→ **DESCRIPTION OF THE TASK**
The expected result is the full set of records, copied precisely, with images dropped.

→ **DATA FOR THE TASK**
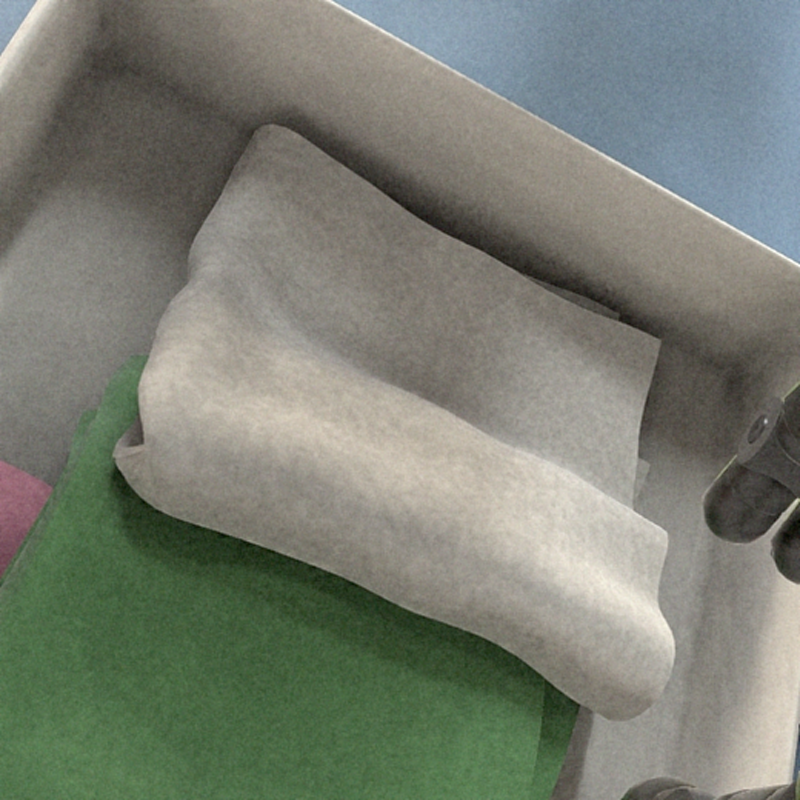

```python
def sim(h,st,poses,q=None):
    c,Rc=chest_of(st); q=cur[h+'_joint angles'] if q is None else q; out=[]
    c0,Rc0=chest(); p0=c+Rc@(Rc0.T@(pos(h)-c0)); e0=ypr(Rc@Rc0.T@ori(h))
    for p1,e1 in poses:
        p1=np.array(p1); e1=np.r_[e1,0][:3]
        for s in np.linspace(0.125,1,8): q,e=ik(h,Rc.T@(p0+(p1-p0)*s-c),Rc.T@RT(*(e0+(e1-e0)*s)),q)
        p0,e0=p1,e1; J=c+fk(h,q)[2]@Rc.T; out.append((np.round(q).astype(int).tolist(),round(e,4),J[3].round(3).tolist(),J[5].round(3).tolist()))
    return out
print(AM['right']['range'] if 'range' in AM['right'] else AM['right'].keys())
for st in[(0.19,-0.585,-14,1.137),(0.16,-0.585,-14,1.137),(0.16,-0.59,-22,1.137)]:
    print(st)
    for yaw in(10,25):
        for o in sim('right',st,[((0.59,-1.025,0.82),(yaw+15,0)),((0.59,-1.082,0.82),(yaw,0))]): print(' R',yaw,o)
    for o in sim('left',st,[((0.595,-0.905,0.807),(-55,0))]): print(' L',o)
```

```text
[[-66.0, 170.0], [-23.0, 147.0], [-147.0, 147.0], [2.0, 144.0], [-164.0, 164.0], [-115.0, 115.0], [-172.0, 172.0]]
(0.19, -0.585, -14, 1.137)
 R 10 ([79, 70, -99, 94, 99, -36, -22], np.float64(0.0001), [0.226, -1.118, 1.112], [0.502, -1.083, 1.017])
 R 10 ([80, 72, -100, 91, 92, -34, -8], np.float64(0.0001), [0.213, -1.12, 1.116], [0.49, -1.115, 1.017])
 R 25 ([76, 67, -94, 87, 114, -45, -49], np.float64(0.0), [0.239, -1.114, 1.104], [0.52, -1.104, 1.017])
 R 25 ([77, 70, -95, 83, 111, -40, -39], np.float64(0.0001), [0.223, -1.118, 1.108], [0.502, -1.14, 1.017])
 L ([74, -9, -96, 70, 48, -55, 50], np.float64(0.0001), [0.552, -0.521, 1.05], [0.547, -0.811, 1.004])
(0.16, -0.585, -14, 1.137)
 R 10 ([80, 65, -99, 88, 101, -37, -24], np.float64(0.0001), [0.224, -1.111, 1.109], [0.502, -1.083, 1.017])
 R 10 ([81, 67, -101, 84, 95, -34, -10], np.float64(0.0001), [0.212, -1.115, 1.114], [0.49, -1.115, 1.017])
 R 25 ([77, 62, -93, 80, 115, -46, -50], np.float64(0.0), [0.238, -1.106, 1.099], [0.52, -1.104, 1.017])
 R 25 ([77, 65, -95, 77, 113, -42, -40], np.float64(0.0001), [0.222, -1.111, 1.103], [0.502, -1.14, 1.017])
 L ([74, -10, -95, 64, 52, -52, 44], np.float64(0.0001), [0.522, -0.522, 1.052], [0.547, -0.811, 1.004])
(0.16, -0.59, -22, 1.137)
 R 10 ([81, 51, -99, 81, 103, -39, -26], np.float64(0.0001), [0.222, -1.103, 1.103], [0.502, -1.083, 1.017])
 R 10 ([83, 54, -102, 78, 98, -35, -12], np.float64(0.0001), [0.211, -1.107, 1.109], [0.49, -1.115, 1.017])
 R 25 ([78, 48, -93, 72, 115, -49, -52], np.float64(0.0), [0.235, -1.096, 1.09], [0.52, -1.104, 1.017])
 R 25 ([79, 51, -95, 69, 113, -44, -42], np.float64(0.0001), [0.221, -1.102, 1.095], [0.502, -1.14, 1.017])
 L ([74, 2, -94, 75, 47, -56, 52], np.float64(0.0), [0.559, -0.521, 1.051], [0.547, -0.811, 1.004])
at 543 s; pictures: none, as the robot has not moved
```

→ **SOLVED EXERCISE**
```python
def sim(h,st,poses,q=None):
    c,Rc=chest_of(st); q=cur[h+'_joint angles'] if q is None else q; out=[]
    c0,Rc0=chest(); p0=c+Rc@(Rc0.T@(pos(h)-c0)); e0=ypr(Rc@Rc0.T@ori(h))
    for p1,e1 in poses:
        p1=np.array(p1); e1=np.r_[e1,0][:3]
        for s in np.linspace(0.125,1,8): q,e=ik(h,Rc.T@(p0+(p1-p0)*s-c),Rc.T@RT(*(e0+(e1-e0)*s)),q)
        p0,e0=p1,e1; J=c+fk(h,q)[2]@Rc.T; out.append((np.round(q).astype(int).tolist(),round(e,4),J[3].round(3).tolist(),J[5].round(3).tolist()))
    return out
print(AM['right']['range'] if 'range' in AM['right'] else AM['right'].keys())
for st in[(0.19,-0.585,-14,1.137),(0.16,-0.585,-14,1.137),(0.16,-0.59,-22,1.137)]:
    print(st)
    for yaw in(10,25):
        for o in sim('right',st,[((0.59,-1.025,0.82),(yaw+15,0)),((0.59,-1.082,0.82),(yaw,0))]): print(' R',yaw,o)
    for o in sim('left',st,[((0.595,-0.905,0.807),(-55,0))]): print(' L',o)
```

```text
[[-66.0, 170.0], [-23.0, 147.0], [-147.0, 147.0], [2.0, 144.0], [-164.0, 164.0], [-115.0, 115.0], [-172.0, 172.0]]
(0.19, -0.585, -14, 1.137)
 R 10 ([79, 70, -99, 94, 99, -36, -22], np.float64(0.0001), [0.226, -1.118, 1.112], [0.502, -1.083, 1.017])
 R 10 ([80, 72, -100, 91, 92, -34, -8], np.float64(0.0001), [0.213, -1.12, 1.116], [0.49, -1.115, 1.017])
 R 25 ([76, 67, -94, 87, 114, -45, -49], np.float64(0.0), [0.239, -1.114, 1.104], [0.52, -1.104, 1.017])
 R 25 ([77, 70, -95, 83, 111, -40, -39], np.float64(0.0001), [0.223, -1.118, 1.108], [0.502, -1.14, 1.017])
 L ([74, -9, -96, 70, 48, -55, 50], np.float64(0.0001), [0.552, -0.521, 1.05], [0.547, -0.811, 1.004])
(0.16, -0.585, -14, 1.137)
 R 10 ([80, 65, -99, 88, 101, -37, -24], np.float64(0.0001), [0.224, -1.111, 1.109], [0.502, -1.083, 1.017])
 R 10 ([81, 67, -101, 84, 95, -34, -10], np.float64(0.0001), [0.212, -1.115, 1.114], [0.49, -1.115, 1.017])
 R 25 ([77, 62, -93, 80, 115, -46, -50], np.float64(0.0), [0.238, -1.106, 1.099], [0.52, -1.104, 1.017])
 R 25 ([77, 65, -95, 77, 113, -42, -40], np.float64(0.0001), [0.222, -1.111, 1.103], [0.502, -1.14, 1.017])
 L ([74, -10, -95, 64, 52, -52, 44], np.float64(0.0001), [0.522, -0.522, 1.052], [0.547, -0.811, 1.004])
(0.16, -0.59, -22, 1.137)
 R 10 ([81, 51, -99, 81, 103, -39, -26], np.float64(0.0001), [0.222, -1.103, 1.103], [0.502, -1.083, 1.017])
 R 10 ([83, 54, -102, 78, 98, -35, -12], np.float64(0.0001), [0.211, -1.107, 1.109], [0.49, -1.115, 1.017])
 R 25 ([78, 48, -93, 72, 115, -49, -52], np.float64(0.0), [0.235, -1.096, 1.09], [0.52, -1.104, 1.017])
 R 25 ([79, 51, -95, 69, 113, -44, -42], np.float64(0.0001), [0.221, -1.102, 1.095], [0.502, -1.14, 1.017])
 L ([74, 2, -94, 75, 47, -56, 52], np.float64(0.0), [0.559, -0.521, 1.051], [0.547, -0.811, 1.004])
at 543 s; pictures: none, as the robot has not moved
```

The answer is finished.